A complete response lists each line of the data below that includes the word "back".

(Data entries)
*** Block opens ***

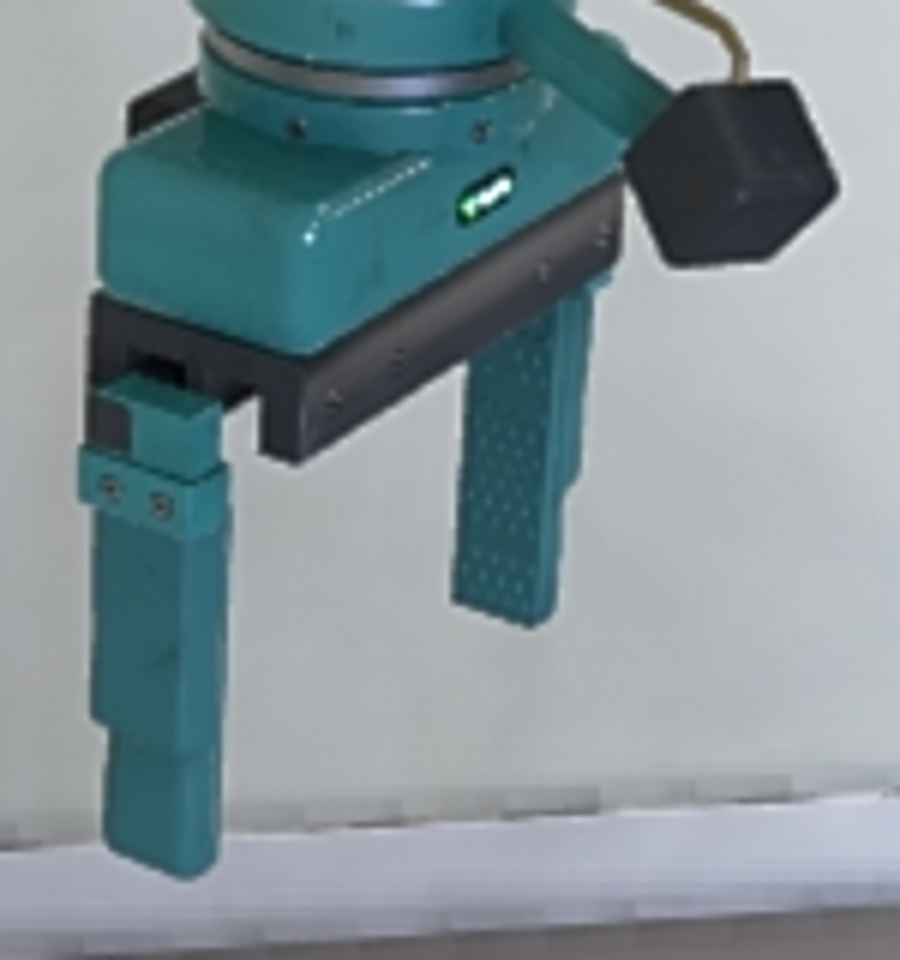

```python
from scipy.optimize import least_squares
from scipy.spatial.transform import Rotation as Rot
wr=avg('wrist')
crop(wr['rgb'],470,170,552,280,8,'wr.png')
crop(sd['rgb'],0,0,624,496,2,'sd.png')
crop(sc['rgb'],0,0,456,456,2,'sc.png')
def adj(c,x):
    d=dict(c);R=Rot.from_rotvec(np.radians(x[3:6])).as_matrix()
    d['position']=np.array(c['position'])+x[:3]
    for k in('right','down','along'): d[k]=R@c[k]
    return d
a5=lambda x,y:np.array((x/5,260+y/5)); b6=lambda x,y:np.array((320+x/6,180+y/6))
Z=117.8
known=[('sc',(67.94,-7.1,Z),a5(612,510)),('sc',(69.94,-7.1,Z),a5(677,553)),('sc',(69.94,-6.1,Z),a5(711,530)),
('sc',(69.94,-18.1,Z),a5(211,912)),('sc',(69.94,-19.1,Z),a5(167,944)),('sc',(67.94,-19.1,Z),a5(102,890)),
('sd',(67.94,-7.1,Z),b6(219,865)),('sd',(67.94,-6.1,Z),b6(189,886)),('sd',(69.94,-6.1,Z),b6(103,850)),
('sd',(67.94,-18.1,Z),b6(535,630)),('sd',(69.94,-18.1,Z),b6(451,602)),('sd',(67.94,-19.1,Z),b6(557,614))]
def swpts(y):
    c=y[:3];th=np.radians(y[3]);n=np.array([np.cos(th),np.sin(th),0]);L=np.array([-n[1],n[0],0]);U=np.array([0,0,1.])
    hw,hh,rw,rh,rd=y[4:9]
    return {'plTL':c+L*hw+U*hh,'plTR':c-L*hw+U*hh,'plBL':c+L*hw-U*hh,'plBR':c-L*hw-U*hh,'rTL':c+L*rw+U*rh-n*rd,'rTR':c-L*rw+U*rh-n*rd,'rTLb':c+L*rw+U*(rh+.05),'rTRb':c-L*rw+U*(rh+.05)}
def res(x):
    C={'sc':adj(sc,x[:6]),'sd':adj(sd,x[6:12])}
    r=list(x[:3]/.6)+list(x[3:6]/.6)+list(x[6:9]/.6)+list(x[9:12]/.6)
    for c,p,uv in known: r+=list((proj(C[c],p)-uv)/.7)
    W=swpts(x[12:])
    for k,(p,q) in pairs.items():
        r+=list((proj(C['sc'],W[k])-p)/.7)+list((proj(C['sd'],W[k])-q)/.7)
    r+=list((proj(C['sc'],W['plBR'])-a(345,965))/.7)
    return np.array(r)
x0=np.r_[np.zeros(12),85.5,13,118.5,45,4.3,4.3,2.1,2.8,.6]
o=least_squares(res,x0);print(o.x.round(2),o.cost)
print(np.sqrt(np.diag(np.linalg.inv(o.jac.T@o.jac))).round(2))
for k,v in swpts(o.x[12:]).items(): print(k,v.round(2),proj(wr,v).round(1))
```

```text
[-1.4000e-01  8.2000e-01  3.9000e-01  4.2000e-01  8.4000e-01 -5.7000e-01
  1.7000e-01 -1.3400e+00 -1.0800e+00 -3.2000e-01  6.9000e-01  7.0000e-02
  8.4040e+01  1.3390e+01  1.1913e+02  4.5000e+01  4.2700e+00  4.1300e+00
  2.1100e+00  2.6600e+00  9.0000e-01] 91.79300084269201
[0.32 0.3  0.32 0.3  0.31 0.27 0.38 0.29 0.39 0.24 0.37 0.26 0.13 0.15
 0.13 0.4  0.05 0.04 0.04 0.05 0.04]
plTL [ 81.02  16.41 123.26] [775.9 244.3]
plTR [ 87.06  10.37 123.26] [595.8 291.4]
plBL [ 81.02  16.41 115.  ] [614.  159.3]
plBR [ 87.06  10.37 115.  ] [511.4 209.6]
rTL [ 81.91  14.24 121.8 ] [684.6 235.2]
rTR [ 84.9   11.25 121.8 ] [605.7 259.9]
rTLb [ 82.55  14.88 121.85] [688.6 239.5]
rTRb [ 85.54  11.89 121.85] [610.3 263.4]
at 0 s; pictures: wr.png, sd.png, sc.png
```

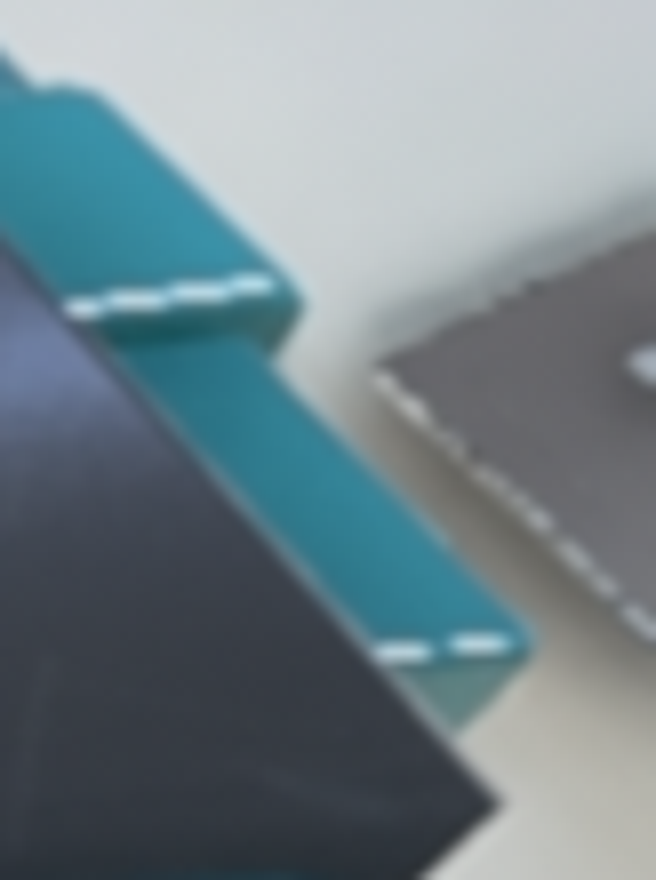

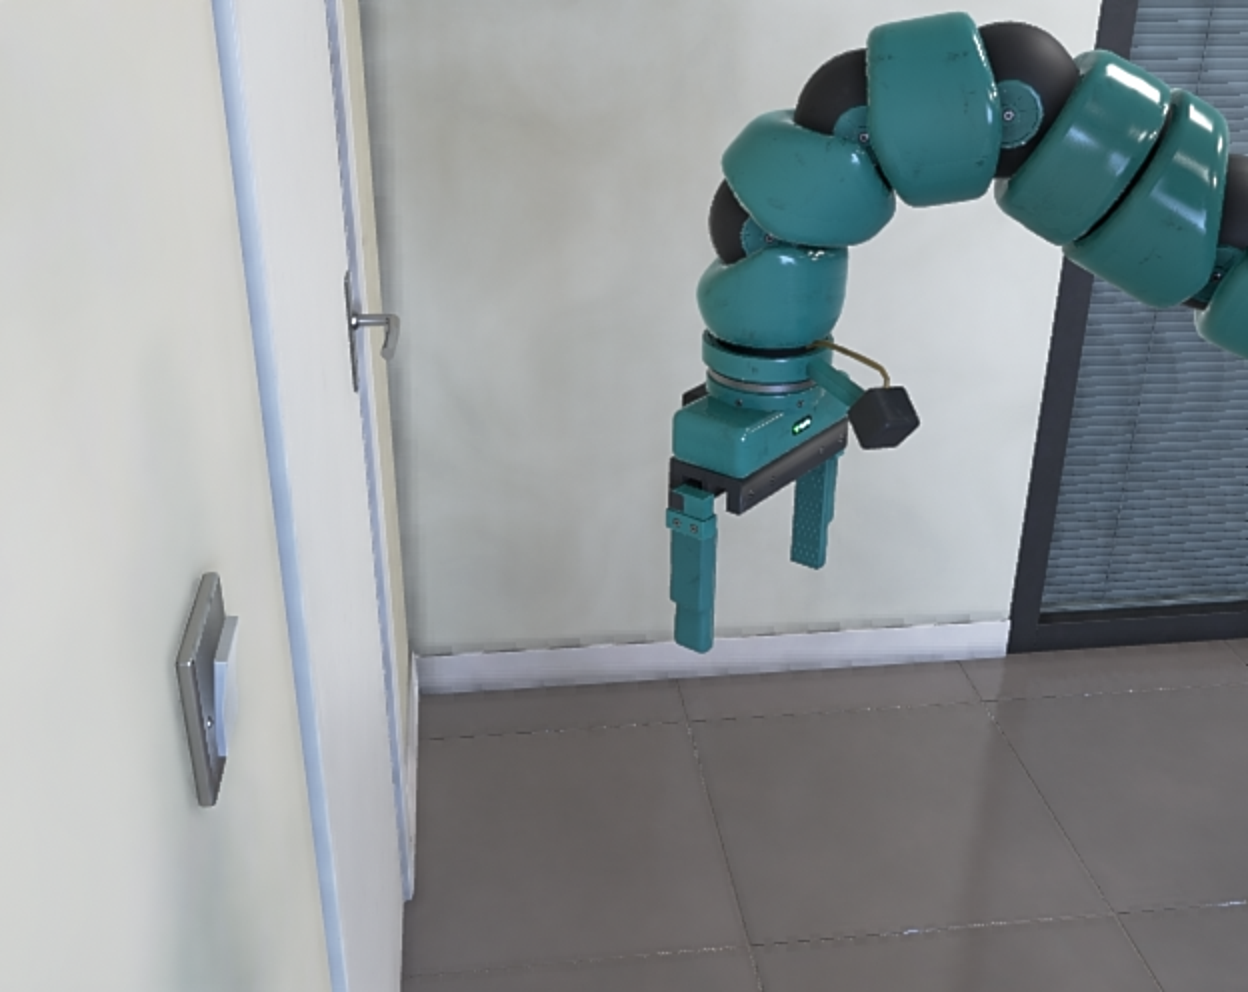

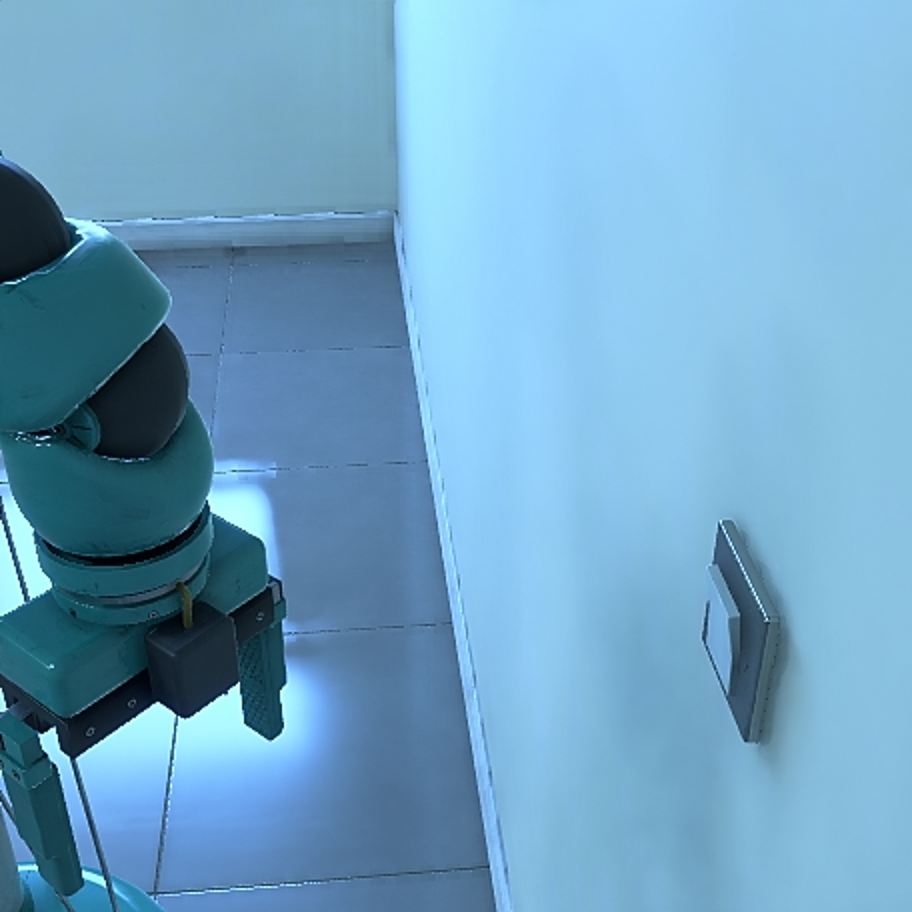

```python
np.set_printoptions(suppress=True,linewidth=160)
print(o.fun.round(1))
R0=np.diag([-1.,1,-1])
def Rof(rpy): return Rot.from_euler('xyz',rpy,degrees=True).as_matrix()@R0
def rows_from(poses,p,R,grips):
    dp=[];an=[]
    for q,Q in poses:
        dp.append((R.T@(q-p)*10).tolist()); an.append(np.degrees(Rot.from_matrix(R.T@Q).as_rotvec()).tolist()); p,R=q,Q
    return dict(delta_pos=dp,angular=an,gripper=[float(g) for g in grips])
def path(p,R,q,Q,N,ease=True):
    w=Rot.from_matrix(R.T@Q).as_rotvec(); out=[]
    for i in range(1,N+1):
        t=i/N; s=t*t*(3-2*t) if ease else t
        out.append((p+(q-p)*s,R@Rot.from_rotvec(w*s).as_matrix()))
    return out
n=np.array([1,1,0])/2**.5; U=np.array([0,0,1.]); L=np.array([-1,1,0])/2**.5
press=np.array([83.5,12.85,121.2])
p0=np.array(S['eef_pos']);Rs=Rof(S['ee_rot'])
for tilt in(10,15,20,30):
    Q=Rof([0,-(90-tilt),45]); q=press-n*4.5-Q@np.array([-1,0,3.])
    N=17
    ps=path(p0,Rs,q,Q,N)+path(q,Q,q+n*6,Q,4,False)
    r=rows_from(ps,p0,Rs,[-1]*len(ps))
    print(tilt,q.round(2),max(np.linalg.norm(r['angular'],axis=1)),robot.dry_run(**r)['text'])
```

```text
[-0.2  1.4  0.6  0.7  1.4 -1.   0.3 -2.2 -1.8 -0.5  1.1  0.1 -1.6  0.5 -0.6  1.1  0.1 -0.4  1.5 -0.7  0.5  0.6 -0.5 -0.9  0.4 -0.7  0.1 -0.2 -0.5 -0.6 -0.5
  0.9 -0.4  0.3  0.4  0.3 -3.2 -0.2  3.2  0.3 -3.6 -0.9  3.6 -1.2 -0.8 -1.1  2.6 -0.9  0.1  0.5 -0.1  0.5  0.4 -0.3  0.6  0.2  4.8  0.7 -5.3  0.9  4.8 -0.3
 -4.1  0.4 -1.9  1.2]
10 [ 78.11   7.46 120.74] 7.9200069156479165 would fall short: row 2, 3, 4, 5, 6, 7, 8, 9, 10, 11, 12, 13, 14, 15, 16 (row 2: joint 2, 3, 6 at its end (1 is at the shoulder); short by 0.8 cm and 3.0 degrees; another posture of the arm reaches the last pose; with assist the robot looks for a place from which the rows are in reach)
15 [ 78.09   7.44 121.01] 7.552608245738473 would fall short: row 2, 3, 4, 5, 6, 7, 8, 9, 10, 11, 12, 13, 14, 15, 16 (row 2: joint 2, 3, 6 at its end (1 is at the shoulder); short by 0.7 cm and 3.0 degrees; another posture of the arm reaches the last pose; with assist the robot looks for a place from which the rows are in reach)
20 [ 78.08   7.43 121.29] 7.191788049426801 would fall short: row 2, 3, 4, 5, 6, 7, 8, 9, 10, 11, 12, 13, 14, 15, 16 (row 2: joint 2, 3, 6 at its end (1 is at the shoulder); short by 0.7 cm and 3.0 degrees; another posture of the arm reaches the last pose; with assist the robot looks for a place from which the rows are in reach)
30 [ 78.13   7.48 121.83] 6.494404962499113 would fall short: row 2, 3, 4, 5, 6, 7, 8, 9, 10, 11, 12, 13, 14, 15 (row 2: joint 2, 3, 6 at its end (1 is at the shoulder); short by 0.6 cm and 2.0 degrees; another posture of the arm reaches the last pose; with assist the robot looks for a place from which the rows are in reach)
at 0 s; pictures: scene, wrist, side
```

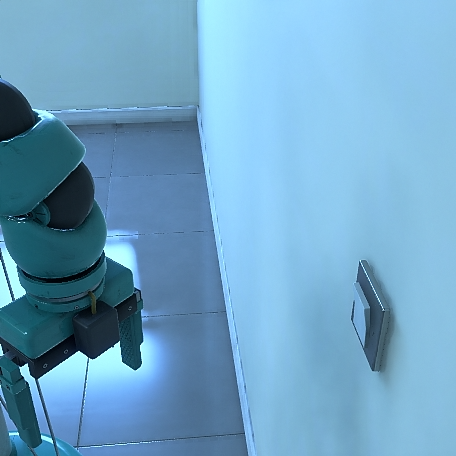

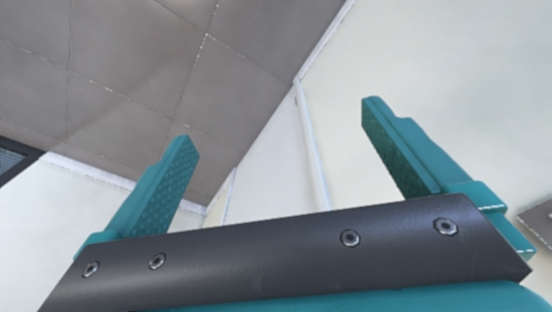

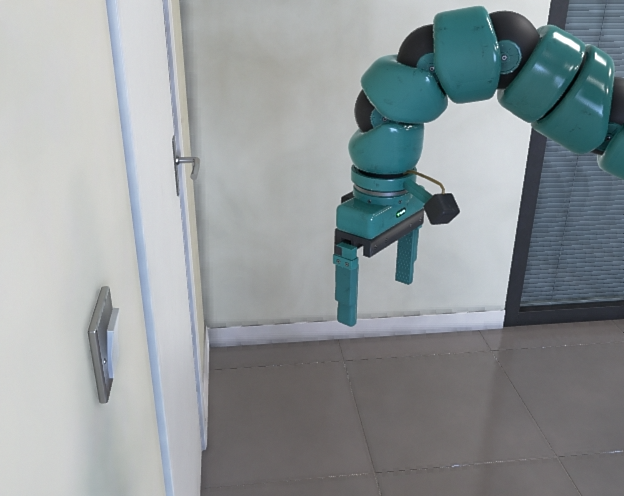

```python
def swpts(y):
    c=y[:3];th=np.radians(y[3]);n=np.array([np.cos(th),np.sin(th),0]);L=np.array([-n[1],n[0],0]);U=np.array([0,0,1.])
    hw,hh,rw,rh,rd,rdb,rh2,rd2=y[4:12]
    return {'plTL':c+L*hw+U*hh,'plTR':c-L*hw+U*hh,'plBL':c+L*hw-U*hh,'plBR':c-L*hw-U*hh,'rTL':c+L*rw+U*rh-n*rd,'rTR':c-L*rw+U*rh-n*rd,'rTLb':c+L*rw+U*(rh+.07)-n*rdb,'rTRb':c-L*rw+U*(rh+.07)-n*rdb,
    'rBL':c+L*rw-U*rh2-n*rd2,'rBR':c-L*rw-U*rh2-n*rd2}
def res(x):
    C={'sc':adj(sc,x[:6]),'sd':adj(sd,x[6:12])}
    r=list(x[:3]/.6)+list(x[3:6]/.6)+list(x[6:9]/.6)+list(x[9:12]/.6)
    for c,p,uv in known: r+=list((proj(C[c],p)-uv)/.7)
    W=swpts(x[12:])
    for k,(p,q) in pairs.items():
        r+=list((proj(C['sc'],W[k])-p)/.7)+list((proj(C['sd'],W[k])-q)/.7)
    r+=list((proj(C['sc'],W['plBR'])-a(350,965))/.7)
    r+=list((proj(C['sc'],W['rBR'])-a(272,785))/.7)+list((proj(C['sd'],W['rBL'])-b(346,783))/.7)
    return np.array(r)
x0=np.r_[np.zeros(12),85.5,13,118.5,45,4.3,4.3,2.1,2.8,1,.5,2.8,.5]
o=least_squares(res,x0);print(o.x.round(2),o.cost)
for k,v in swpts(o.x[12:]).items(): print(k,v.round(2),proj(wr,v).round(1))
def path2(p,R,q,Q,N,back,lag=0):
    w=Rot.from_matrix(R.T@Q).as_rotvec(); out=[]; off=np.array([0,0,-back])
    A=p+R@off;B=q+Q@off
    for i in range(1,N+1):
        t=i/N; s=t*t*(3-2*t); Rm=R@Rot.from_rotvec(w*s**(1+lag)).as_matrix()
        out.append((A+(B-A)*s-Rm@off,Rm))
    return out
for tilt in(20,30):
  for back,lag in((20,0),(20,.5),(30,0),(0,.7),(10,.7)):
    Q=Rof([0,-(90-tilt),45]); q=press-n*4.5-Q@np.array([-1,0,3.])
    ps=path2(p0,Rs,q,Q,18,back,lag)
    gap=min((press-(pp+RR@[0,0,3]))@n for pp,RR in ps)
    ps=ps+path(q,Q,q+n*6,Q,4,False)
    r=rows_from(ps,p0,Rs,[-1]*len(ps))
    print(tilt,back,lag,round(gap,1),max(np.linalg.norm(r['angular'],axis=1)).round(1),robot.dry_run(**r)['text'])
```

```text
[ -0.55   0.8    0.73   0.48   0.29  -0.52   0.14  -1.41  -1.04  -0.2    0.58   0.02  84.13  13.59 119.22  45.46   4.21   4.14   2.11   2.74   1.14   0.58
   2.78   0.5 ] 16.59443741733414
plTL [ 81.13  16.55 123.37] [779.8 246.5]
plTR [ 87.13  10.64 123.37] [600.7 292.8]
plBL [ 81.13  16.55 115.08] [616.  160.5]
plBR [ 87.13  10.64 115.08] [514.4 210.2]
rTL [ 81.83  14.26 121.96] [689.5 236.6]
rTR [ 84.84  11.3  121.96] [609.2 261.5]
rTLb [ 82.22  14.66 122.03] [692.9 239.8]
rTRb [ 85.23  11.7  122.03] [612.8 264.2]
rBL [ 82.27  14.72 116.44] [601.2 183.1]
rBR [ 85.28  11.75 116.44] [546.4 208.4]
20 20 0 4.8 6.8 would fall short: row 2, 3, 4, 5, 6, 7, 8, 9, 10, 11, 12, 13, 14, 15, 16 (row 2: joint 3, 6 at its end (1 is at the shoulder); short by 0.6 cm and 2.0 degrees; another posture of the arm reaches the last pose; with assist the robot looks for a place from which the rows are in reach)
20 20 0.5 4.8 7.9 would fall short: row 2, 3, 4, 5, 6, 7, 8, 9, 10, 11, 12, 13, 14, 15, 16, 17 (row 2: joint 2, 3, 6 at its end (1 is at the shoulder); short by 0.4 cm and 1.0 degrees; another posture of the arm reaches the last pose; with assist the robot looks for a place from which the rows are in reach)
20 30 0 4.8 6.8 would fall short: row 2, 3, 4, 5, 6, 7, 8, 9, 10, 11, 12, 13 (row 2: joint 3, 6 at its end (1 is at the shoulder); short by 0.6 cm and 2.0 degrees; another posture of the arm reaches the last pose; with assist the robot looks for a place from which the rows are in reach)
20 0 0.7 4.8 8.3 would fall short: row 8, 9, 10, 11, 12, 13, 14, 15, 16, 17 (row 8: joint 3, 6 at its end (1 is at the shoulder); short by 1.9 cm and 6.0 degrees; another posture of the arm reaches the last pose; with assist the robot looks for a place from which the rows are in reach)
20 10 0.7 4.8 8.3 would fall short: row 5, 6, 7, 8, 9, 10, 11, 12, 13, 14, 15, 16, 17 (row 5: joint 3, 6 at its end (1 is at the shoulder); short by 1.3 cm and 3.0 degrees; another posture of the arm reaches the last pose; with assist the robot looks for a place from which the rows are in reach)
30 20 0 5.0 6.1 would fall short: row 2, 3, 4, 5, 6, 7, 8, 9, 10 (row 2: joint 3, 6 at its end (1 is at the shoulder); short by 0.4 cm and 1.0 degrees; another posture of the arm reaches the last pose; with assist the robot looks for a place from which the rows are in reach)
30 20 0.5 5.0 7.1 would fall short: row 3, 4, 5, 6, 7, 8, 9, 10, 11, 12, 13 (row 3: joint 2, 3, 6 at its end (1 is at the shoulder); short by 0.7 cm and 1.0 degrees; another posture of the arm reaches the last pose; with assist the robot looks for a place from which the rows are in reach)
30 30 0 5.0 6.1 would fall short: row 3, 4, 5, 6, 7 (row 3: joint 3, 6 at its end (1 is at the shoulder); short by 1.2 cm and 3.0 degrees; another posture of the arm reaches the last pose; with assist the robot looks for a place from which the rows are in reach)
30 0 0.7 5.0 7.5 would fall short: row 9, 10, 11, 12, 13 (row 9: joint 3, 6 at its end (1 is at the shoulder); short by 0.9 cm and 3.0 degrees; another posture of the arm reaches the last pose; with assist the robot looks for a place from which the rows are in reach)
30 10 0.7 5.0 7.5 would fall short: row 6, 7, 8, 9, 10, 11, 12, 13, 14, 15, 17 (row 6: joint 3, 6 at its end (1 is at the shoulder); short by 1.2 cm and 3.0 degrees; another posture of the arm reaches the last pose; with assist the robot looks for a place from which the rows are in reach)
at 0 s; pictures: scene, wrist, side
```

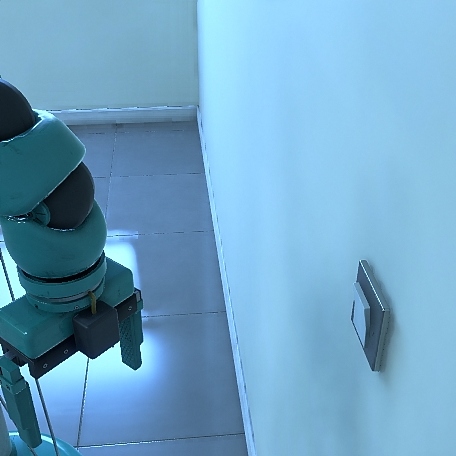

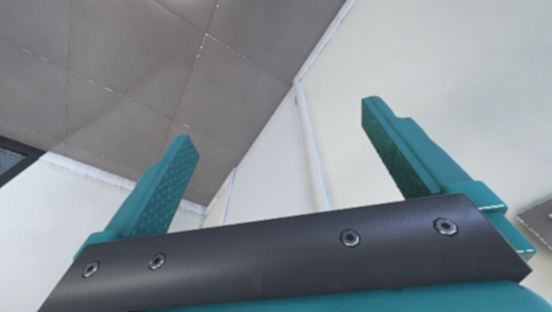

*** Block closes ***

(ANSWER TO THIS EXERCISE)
def path2(p,R,q,Q,N,back,lag=0):
    w=Rot.from_matrix(R.T@Q).as_rotvec(); out=[]; off=np.array([0,0,-back])
  for back,lag in((20,0),(20,.5),(30,0),(0,.7),(10,.7)):
    ps=path2(p0,Rs,q,Q,18,back,lag)
    print(tilt,back,lag,round(gap,1),max(np.linalg.norm(r['angular'],axis=1)).round(1),robot.dry_run(**r)['text'])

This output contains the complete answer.